Les jeunes gens sportifs sont un exemple de « bons risques ».
À l’instar de la monnaie, qui a immensément facilité les échanges de biens et de services, l’assurance est une grande invention. Elle permet à ses contractants de faire endosser par un tiers, en échange d’une prime fixe, le risque de pertes financières. Tout comme l’argent cependant, l’assurance a des effets secondaires indésirables qui ont pour noms sélection du risque et aléa moral.
Appliquée à l’assurance-maladie, la sélection du risque correspond au fait que les assurés qualifiés de « bons risques » choisissent les contrats les plus avantageux pour eux. Les assureurs-maladie, de leur côté, cherchent au moyen d’une publicité ciblée ainsi que d’une offre de prestations et d’un service clientèle adéquats à attirer ces bons risques et à écarter les « mauvais ». Avant la révision de la LAMal en 1996, les contrats collectifs conclus avec les employeurs étaient un instrument de sélection des risques, les personnes actives constituant généralement de bons risques. Depuis lors, cette pratique est interdite et la crainte d’une sélection a poussé le législateur à édicter de nouvelles règles.
La compensation des risques en est l’une des principales. Les assureurs ayant une proportion supérieure à la moyenne de bons risques doivent effectuer des versements au profit de ceux qui ont trop de mauvais. Ce procédé de renchérissement et d’atténuation artificiels des bons et des mauvais risques a donc pour but de neutraliser l’incitation à la sélection chez les assureurs comme parmi les assurés.
Toutefois, le législateur encourage également la « chasse aux bons risques » dans la mesure où il n’autorise pas la modulation des primes en fonction du risque. Dans le système actuel, en effet, les personnes présentant un risque de maladie élevé paient la même cotisation que les autres. Si les primes étaient ajustées aux risques effectifs, les taux de couverture des deux groupes s’égaliseraient et il n’y aurait plus de raison de privilégier les bons risques. La compensation solidaire serait garantie, comme elle l’est aujourd’hui, par le subventionnement des primes. Cependant, contrairement à la situation actuelle, une personne de santé fragile ayant un revenu de 200 000 francs par année se verrait réclamer une prime adaptée au risque, mettons de 30 000 francs. La sélection induite actuellement par la réglementation perdrait donc sa raison d’être dans une situation d’authentique concurrence des primes, accompagnée d’un subventionnement ciblé.

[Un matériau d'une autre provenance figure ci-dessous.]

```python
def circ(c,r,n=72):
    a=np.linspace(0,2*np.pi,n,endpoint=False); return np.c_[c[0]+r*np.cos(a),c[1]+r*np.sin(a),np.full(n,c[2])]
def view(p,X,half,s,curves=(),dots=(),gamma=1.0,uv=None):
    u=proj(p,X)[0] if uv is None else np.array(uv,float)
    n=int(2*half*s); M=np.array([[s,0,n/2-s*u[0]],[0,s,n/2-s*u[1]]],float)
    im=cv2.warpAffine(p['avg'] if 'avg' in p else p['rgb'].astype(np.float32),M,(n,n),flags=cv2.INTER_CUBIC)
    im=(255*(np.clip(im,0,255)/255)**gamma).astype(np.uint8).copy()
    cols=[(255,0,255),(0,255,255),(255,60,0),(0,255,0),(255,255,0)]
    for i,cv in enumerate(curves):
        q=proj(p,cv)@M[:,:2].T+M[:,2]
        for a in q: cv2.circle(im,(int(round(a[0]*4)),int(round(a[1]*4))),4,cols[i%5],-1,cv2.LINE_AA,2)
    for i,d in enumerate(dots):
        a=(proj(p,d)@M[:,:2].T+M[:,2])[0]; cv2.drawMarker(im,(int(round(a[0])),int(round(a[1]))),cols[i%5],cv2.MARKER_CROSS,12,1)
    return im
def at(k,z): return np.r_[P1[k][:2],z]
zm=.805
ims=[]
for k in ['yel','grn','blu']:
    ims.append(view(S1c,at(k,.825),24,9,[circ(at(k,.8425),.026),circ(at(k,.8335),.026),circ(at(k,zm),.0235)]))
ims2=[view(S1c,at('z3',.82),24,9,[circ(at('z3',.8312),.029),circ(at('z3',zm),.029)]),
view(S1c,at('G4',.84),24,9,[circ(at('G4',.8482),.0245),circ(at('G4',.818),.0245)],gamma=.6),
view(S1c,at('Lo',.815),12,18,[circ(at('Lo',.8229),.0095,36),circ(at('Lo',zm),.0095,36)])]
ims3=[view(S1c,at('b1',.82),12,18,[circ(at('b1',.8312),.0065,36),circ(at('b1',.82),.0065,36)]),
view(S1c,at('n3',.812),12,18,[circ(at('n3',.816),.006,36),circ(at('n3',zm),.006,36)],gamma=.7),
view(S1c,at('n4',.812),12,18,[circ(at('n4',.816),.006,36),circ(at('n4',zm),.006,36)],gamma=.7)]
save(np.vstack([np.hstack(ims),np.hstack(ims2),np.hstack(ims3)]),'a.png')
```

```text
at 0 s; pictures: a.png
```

L’aléa moral, nœud du problème
Même après la réforme de 1996, il n’a pas été possible de juguler les trois formes d’aléa moral dans l’assurance-maladie. Le risque dit ex ante se rapporte à l’attitude des personnes bien assurées qui ne sont pas très attentives aux efforts de prévention, sachant qu’elles n’auront guère à supporter les conséquences financières d’une maladie. Cela ne signifie pas qu’elles se moquent délibérément de leur santé, mais qu’en raison de leur style de vie, elles acceptent implicitement une plus forte probabilité de tomber malade.
Ces minimes variations de probabilité sont difficiles à préciser à l’échelle individuelle, mais elles ont collectivement des effets non négligeables. Par exemple, si un risque de maladie de 10 % augmente chaque année de 0,1 point de pourcentage, cette hausse se traduit au niveau national par quelque 8000 cas d’affection supplémentaires, avec les conséquences financières correspondantes. Cela dit, la modeste progression du nombre de cas de maladie observé en Suisse depuis 2009 ne permet pas de conclure à une influence déterminante de l’aléa moral ex ante[1].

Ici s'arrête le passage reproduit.